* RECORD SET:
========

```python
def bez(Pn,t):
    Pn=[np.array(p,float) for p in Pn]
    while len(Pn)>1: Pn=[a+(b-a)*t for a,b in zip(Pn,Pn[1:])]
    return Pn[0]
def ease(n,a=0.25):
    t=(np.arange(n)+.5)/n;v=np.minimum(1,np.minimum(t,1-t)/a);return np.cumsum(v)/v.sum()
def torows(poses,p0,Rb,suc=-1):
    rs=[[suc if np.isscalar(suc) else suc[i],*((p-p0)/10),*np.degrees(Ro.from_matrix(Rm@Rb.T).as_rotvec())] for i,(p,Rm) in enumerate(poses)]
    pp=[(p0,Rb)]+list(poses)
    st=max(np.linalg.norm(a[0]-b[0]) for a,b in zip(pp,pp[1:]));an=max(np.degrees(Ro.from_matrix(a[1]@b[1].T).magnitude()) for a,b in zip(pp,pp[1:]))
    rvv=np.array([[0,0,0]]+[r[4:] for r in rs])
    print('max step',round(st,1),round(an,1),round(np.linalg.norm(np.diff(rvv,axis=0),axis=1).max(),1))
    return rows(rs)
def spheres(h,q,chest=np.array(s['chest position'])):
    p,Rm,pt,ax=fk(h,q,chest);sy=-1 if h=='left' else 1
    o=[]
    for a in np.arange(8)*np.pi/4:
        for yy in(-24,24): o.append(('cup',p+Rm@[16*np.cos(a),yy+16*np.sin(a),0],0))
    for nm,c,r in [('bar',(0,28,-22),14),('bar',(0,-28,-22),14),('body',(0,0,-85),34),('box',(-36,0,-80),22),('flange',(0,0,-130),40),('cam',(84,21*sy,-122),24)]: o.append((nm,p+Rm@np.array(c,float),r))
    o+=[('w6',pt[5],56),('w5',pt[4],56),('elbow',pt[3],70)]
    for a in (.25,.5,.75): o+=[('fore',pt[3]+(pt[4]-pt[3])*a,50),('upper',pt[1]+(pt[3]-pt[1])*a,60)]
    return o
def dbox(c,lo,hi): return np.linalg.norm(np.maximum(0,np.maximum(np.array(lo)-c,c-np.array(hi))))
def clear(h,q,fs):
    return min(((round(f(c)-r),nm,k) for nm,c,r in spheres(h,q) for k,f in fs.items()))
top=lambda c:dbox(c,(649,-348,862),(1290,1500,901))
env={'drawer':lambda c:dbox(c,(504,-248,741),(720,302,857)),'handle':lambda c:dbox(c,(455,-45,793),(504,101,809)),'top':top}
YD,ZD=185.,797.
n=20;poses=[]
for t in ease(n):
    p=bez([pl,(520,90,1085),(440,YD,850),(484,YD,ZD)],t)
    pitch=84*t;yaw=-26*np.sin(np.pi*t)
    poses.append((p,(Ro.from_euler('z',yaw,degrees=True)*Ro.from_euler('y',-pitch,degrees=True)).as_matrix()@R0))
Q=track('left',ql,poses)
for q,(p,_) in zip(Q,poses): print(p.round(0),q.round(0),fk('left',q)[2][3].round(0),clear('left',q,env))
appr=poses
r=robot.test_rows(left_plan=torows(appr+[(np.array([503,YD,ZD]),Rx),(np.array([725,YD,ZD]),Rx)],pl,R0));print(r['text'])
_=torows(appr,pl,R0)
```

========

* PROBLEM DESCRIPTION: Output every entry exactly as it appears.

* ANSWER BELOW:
```python
def bez(Pn,t):
    Pn=[np.array(p,float) for p in Pn]
    while len(Pn)>1: Pn=[a+(b-a)*t for a,b in zip(Pn,Pn[1:])]
    return Pn[0]
def ease(n,a=0.25):
    t=(np.arange(n)+.5)/n;v=np.minimum(1,np.minimum(t,1-t)/a);return np.cumsum(v)/v.sum()
def torows(poses,p0,Rb,suc=-1):
    rs=[[suc if np.isscalar(suc) else suc[i],*((p-p0)/10),*np.degrees(Ro.from_matrix(Rm@Rb.T).as_rotvec())] for i,(p,Rm) in enumerate(poses)]
    pp=[(p0,Rb)]+list(poses)
    st=max(np.linalg.norm(a[0]-b[0]) for a,b in zip(pp,pp[1:]));an=max(np.degrees(Ro.from_matrix(a[1]@b[1].T).magnitude()) for a,b in zip(pp,pp[1:]))
    rvv=np.array([[0,0,0]]+[r[4:] for r in rs])
    print('max step',round(st,1),round(an,1),round(np.linalg.norm(np.diff(rvv,axis=0),axis=1).max(),1))
    return rows(rs)
def spheres(h,q,chest=np.array(s['chest position'])):
    p,Rm,pt,ax=fk(h,q,chest);sy=-1 if h=='left' else 1
    o=[]
    for a in np.arange(8)*np.pi/4:
        for yy in(-24,24): o.append(('cup',p+Rm@[16*np.cos(a),yy+16*np.sin(a),0],0))
    for nm,c,r in [('bar',(0,28,-22),14),('bar',(0,-28,-22),14),('body',(0,0,-85),34),('box',(-36,0,-80),22),('flange',(0,0,-130),40),('cam',(84,21*sy,-122),24)]: o.append((nm,p+Rm@np.array(c,float),r))
    o+=[('w6',pt[5],56),('w5',pt[4],56),('elbow',pt[3],70)]
    for a in (.25,.5,.75): o+=[('fore',pt[3]+(pt[4]-pt[3])*a,50),('upper',pt[1]+(pt[3]-pt[1])*a,60)]
    return o
def dbox(c,lo,hi): return np.linalg.norm(np.maximum(0,np.maximum(np.array(lo)-c,c-np.array(hi))))
def clear(h,q,fs):
    return min(((round(f(c)-r),nm,k) for nm,c,r in spheres(h,q) for k,f in fs.items()))
top=lambda c:dbox(c,(649,-348,862),(1290,1500,901))
env={'drawer':lambda c:dbox(c,(504,-248,741),(720,302,857)),'handle':lambda c:dbox(c,(455,-45,793),(504,101,809)),'top':top}
YD,ZD=185.,797.
n=20;poses=[]
for t in ease(n):
    p=bez([pl,(520,90,1085),(440,YD,850),(484,YD,ZD)],t)
    pitch=84*t;yaw=-26*np.sin(np.pi*t)
    poses.append((p,(Ro.from_euler('z',yaw,degrees=True)*Ro.from_euler('y',-pitch,degrees=True)).as_matrix()@R0))
Q=track('left',ql,poses)
for q,(p,_) in zip(Q,poses): print(p.round(0),q.round(0),fk('left',q)[2][3].round(0),clear('left',q,env))
appr=poses
r=robot.test_rows(left_plan=torows(appr+[(np.array([503,YD,ZD]),Rx),(np.array([725,YD,ZD]),Rx)],pl,R0));print(r['text'])
_=torows(appr,pl,R0)
```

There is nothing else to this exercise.